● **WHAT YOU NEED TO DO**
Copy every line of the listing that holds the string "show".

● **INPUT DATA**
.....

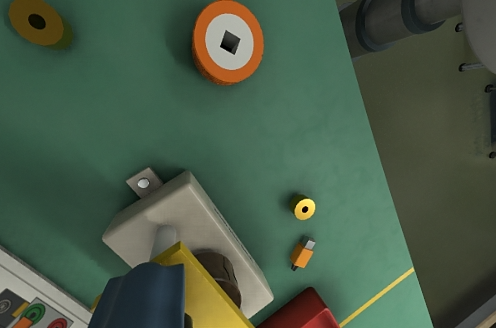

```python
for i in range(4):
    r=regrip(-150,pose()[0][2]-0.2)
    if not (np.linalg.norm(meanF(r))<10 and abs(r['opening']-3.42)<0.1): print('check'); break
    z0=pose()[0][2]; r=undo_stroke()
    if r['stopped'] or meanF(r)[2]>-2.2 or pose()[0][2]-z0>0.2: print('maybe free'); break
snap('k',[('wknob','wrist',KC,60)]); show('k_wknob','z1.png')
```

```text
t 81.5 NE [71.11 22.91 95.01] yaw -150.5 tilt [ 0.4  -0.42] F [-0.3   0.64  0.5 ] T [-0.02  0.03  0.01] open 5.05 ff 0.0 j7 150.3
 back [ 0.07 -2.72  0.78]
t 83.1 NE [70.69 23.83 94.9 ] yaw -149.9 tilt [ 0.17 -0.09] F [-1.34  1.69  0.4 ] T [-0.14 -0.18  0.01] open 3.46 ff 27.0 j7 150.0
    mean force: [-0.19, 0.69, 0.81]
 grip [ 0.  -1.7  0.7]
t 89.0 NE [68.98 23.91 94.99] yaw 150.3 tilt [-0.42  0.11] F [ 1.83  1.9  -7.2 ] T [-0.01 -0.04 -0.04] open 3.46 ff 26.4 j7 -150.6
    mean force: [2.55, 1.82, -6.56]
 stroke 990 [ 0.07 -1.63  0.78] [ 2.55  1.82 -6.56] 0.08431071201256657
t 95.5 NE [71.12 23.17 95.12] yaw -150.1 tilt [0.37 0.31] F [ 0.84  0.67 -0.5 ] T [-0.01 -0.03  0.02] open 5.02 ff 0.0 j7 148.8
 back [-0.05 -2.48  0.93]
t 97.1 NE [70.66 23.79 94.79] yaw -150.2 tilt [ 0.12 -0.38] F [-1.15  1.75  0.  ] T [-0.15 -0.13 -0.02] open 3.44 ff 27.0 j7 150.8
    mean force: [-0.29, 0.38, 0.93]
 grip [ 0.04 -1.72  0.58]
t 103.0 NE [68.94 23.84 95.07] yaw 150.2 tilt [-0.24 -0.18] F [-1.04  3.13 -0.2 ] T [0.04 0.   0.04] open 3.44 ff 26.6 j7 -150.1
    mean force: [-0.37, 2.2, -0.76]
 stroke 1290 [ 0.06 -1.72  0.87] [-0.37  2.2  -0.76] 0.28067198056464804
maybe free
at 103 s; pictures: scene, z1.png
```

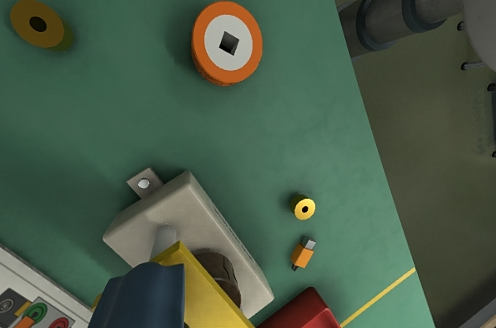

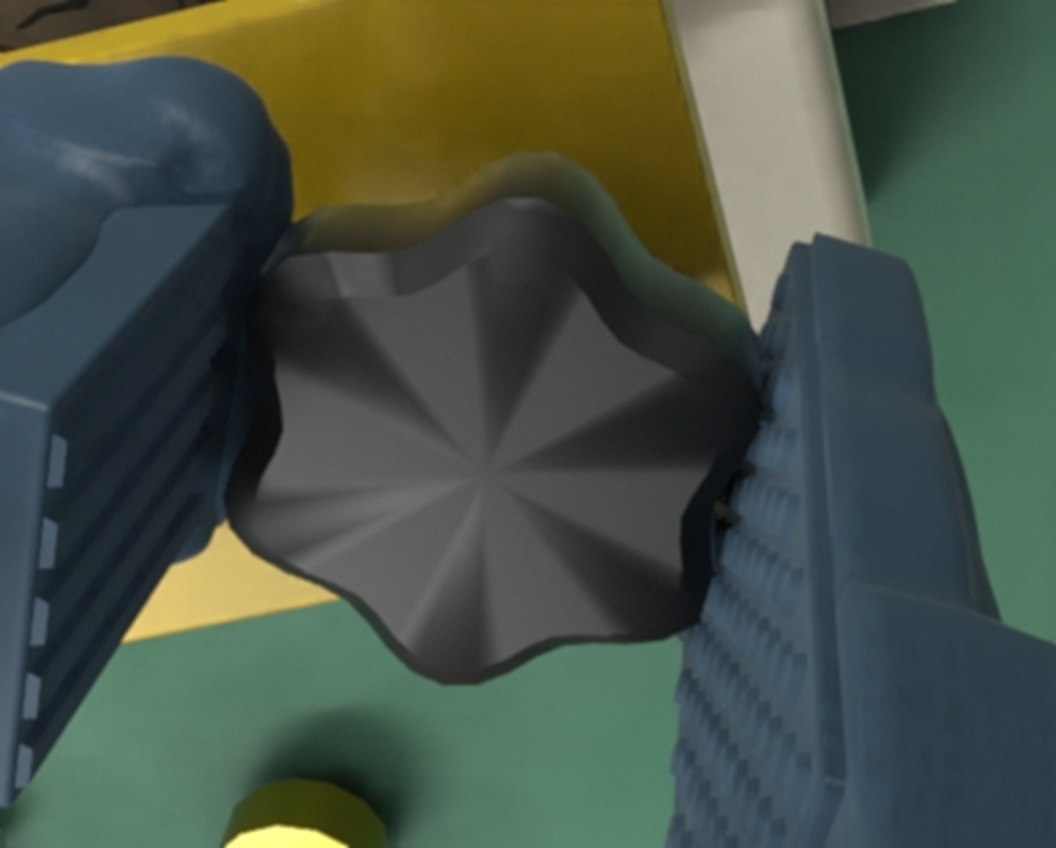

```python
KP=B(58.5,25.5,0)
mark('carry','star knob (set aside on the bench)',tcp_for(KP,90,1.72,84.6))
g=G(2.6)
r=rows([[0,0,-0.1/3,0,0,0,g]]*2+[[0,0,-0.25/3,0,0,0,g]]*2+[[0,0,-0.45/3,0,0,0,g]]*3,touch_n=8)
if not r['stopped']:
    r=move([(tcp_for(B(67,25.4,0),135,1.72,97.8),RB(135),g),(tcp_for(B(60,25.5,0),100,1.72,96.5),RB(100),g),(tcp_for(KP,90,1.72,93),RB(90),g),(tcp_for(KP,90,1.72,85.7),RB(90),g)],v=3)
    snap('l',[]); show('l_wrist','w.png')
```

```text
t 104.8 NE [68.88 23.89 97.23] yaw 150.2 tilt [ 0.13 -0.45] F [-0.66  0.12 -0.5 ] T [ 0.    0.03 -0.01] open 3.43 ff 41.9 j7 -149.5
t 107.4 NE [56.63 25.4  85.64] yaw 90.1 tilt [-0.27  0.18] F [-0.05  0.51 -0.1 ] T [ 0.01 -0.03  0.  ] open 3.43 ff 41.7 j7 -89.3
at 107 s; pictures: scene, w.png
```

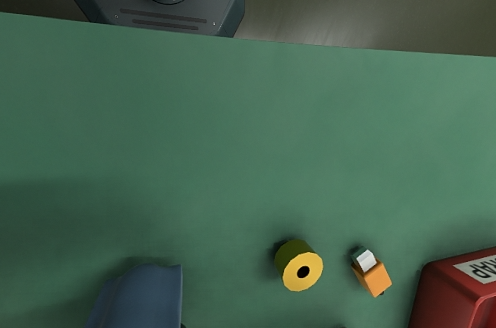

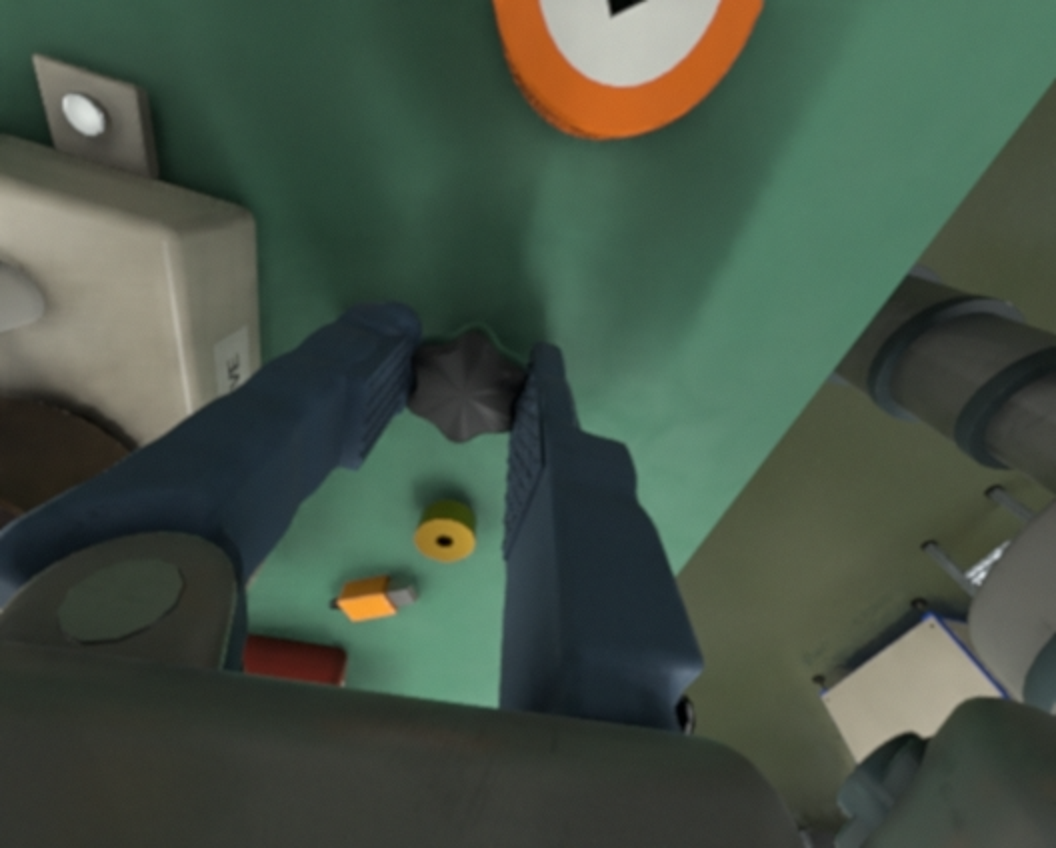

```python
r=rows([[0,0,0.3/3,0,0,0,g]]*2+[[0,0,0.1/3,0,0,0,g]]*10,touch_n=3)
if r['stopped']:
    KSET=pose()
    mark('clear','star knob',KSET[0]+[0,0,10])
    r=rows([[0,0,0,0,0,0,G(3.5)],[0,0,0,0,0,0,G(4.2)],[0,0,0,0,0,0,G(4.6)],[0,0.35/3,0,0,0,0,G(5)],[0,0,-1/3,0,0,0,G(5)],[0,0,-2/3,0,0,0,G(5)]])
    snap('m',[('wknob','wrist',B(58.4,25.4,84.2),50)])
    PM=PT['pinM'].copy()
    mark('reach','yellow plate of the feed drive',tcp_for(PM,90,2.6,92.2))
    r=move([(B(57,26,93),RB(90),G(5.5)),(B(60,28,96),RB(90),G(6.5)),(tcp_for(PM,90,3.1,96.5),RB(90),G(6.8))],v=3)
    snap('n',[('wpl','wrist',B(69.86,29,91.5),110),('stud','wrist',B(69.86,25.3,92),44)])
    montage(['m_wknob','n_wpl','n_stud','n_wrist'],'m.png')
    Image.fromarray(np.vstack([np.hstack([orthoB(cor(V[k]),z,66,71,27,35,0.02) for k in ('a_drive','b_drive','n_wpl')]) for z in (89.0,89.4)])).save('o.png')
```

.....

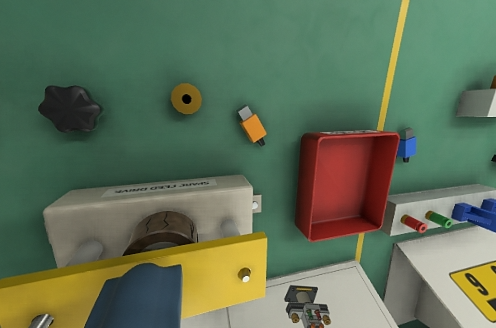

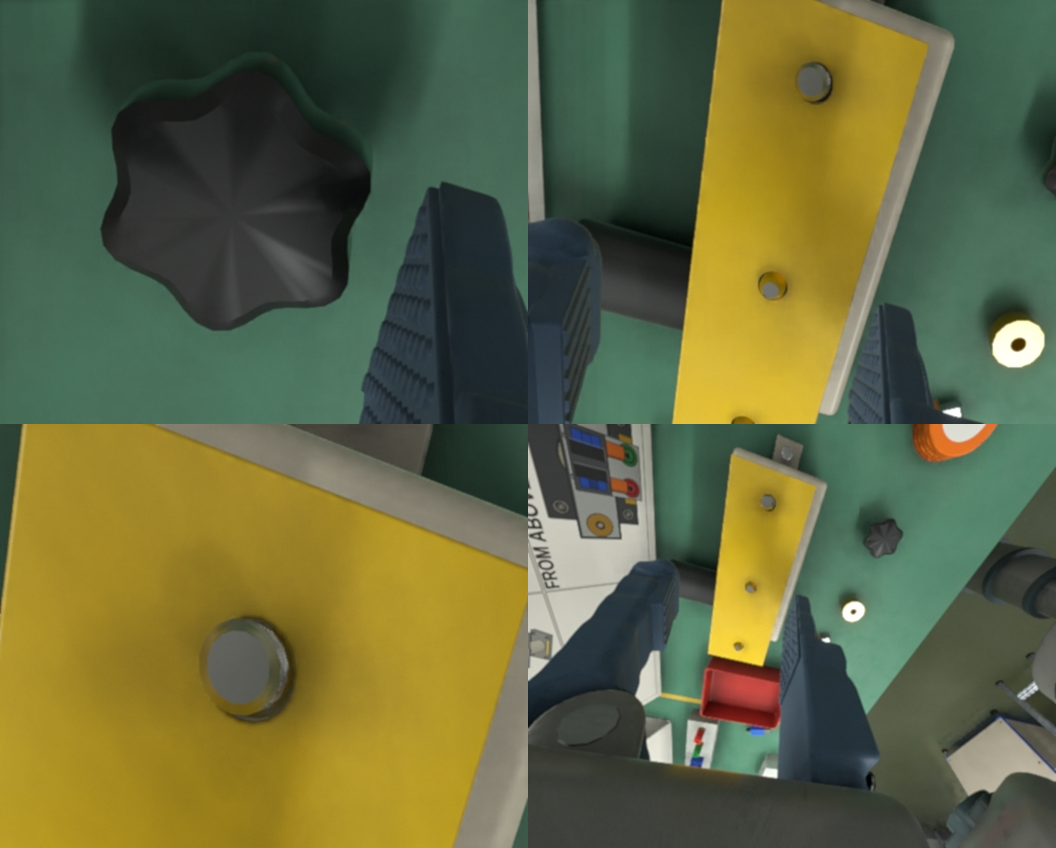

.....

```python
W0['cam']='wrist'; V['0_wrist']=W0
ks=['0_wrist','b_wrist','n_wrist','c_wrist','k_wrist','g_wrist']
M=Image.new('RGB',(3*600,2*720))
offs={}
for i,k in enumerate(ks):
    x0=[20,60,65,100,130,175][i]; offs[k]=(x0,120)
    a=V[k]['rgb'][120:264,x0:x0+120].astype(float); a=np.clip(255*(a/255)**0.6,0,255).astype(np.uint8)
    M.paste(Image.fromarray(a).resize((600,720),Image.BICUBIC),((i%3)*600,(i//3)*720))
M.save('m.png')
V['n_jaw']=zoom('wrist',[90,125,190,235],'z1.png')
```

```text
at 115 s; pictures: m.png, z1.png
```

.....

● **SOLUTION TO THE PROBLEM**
snap('k',[('wknob','wrist',KC,60)]); show('k_wknob','z1.png')
    snap('l',[]); show('l_wrist','w.png')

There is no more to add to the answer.